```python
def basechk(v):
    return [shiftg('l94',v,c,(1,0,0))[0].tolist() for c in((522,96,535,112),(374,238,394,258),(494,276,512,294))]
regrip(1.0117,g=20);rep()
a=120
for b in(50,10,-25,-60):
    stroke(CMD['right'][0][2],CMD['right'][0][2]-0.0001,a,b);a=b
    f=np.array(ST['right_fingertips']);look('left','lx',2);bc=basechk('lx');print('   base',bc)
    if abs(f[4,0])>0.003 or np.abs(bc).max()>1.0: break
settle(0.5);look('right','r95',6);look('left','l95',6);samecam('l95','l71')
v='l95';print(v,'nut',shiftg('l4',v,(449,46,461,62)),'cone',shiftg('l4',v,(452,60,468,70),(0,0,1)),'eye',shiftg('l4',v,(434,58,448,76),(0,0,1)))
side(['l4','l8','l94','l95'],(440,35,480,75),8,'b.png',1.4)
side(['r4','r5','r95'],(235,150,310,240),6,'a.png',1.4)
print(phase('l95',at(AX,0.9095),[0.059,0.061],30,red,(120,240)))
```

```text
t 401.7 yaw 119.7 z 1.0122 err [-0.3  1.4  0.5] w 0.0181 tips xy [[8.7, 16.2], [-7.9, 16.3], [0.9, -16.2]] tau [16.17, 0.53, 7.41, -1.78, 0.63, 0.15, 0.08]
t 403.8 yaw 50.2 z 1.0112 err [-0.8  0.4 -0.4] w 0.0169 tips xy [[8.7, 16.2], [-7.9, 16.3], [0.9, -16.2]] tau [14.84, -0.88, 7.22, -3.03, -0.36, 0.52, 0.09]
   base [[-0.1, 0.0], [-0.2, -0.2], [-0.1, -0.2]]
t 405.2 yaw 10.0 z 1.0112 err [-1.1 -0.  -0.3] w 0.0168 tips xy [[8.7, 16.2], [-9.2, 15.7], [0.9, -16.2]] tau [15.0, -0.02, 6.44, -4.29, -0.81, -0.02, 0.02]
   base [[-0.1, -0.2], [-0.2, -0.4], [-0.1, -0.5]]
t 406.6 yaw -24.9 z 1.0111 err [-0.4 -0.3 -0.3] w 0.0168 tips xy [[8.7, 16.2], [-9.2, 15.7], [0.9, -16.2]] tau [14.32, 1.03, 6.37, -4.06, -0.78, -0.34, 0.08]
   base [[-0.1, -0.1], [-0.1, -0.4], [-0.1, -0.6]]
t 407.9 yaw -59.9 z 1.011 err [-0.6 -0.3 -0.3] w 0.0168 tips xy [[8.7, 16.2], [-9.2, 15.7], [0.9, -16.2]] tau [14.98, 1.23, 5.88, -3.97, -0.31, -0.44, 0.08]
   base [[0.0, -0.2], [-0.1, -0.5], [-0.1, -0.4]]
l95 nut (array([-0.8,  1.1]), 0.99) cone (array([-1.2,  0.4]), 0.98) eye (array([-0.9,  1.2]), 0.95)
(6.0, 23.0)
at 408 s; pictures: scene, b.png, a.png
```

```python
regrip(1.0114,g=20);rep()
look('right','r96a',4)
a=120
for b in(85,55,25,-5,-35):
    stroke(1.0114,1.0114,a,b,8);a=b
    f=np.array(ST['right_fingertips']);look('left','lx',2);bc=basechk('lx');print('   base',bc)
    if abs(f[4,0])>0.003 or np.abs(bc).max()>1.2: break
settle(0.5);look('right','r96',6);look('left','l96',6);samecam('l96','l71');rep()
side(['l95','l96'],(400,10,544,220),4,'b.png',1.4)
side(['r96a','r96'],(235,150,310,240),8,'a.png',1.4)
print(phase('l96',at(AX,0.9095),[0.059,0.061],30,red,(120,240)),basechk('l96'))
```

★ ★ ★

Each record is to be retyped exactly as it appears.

```python
def basechk(v):
    return [shiftg('l94',v,c,(1,0,0))[0].tolist() for c in((522,96,535,112),(374,238,394,258),(494,276,512,294))]
regrip(1.0117,g=20);rep()
a=120
for b in(50,10,-25,-60):
    stroke(CMD['right'][0][2],CMD['right'][0][2]-0.0001,a,b);a=b
    f=np.array(ST['right_fingertips']);look('left','lx',2);bc=basechk('lx');print('   base',bc)
    if abs(f[4,0])>0.003 or np.abs(bc).max()>1.0: break
settle(0.5);look('right','r95',6);look('left','l95',6);samecam('l95','l71')
v='l95';print(v,'nut',shiftg('l4',v,(449,46,461,62)),'cone',shiftg('l4',v,(452,60,468,70),(0,0,1)),'eye',shiftg('l4',v,(434,58,448,76),(0,0,1)))
side(['l4','l8','l94','l95'],(440,35,480,75),8,'b.png',1.4)
side(['r4','r5','r95'],(235,150,310,240),6,'a.png',1.4)
print(phase('l95',at(AX,0.9095),[0.059,0.061],30,red,(120,240)))
```

```text
t 401.7 yaw 119.7 z 1.0122 err [-0.3  1.4  0.5] w 0.0181 tips xy [[8.7, 16.2], [-7.9, 16.3], [0.9, -16.2]] tau [16.17, 0.53, 7.41, -1.78, 0.63, 0.15, 0.08]
t 403.8 yaw 50.2 z 1.0112 err [-0.8  0.4 -0.4] w 0.0169 tips xy [[8.7, 16.2], [-7.9, 16.3], [0.9, -16.2]] tau [14.84, -0.88, 7.22, -3.03, -0.36, 0.52, 0.09]
   base [[-0.1, 0.0], [-0.2, -0.2], [-0.1, -0.2]]
t 405.2 yaw 10.0 z 1.0112 err [-1.1 -0.  -0.3] w 0.0168 tips xy [[8.7, 16.2], [-9.2, 15.7], [0.9, -16.2]] tau [15.0, -0.02, 6.44, -4.29, -0.81, -0.02, 0.02]
   base [[-0.1, -0.2], [-0.2, -0.4], [-0.1, -0.5]]
t 406.6 yaw -24.9 z 1.0111 err [-0.4 -0.3 -0.3] w 0.0168 tips xy [[8.7, 16.2], [-9.2, 15.7], [0.9, -16.2]] tau [14.32, 1.03, 6.37, -4.06, -0.78, -0.34, 0.08]
   base [[-0.1, -0.1], [-0.1, -0.4], [-0.1, -0.6]]
t 407.9 yaw -59.9 z 1.011 err [-0.6 -0.3 -0.3] w 0.0168 tips xy [[8.7, 16.2], [-9.2, 15.7], [0.9, -16.2]] tau [14.98, 1.23, 5.88, -3.97, -0.31, -0.44, 0.08]
   base [[0.0, -0.2], [-0.1, -0.5], [-0.1, -0.4]]
l95 nut (array([-0.8,  1.1]), 0.99) cone (array([-1.2,  0.4]), 0.98) eye (array([-0.9,  1.2]), 0.95)
(6.0, 23.0)
at 408 s; pictures: scene, b.png, a.png
```

```python
regrip(1.0114,g=20);rep()
look('right','r96a',4)
a=120
for b in(85,55,25,-5,-35):
    stroke(1.0114,1.0114,a,b,8);a=b
    f=np.array(ST['right_fingertips']);look('left','lx',2);bc=basechk('lx');print('   base',bc)
    if abs(f[4,0])>0.003 or np.abs(bc).max()>1.2: break
settle(0.5);look('right','r96',6);look('left','l96',6);samecam('l96','l71');rep()
side(['l95','l96'],(400,10,544,220),4,'b.png',1.4)
side(['r96a','r96'],(235,150,310,240),8,'a.png',1.4)
print(phase('l96',at(AX,0.9095),[0.059,0.061],30,red,(120,240)),basechk('l96'))
```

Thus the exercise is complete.